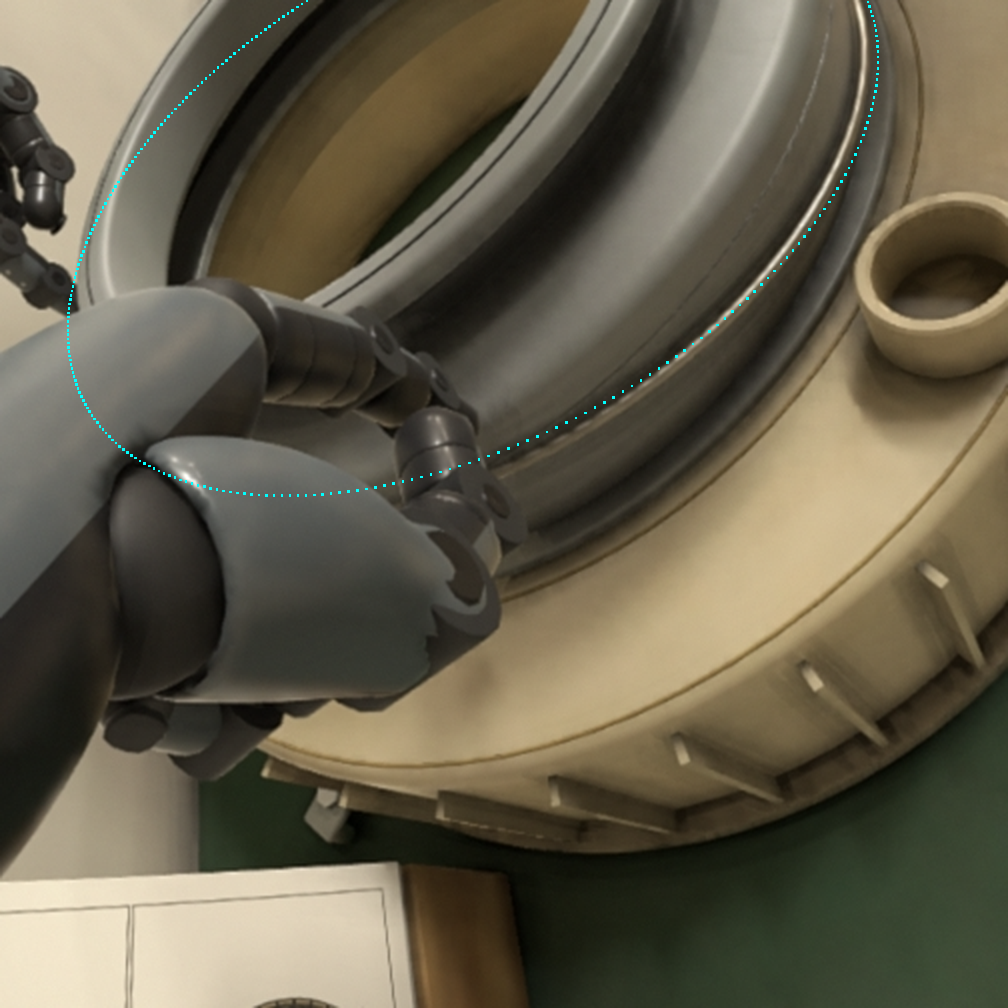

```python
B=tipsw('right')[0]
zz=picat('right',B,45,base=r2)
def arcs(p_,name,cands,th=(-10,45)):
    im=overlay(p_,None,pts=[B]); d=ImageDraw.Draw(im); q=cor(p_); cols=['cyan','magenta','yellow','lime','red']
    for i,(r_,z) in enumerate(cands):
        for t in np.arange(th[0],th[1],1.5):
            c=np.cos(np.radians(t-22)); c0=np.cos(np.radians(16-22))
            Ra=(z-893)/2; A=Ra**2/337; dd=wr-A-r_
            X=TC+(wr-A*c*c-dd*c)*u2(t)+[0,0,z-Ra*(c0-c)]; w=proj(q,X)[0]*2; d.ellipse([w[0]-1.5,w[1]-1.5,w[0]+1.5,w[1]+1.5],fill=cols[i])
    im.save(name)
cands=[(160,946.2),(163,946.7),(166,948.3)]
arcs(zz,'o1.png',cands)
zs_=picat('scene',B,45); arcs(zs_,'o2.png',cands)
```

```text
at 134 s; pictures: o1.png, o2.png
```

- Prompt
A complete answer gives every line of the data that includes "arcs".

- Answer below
def arcs(p_,name,cands,th=(-10,45)):
arcs(zz,'o1.png',cands)
zs_=picat('scene',B,45); arcs(zs_,'o2.png',cands)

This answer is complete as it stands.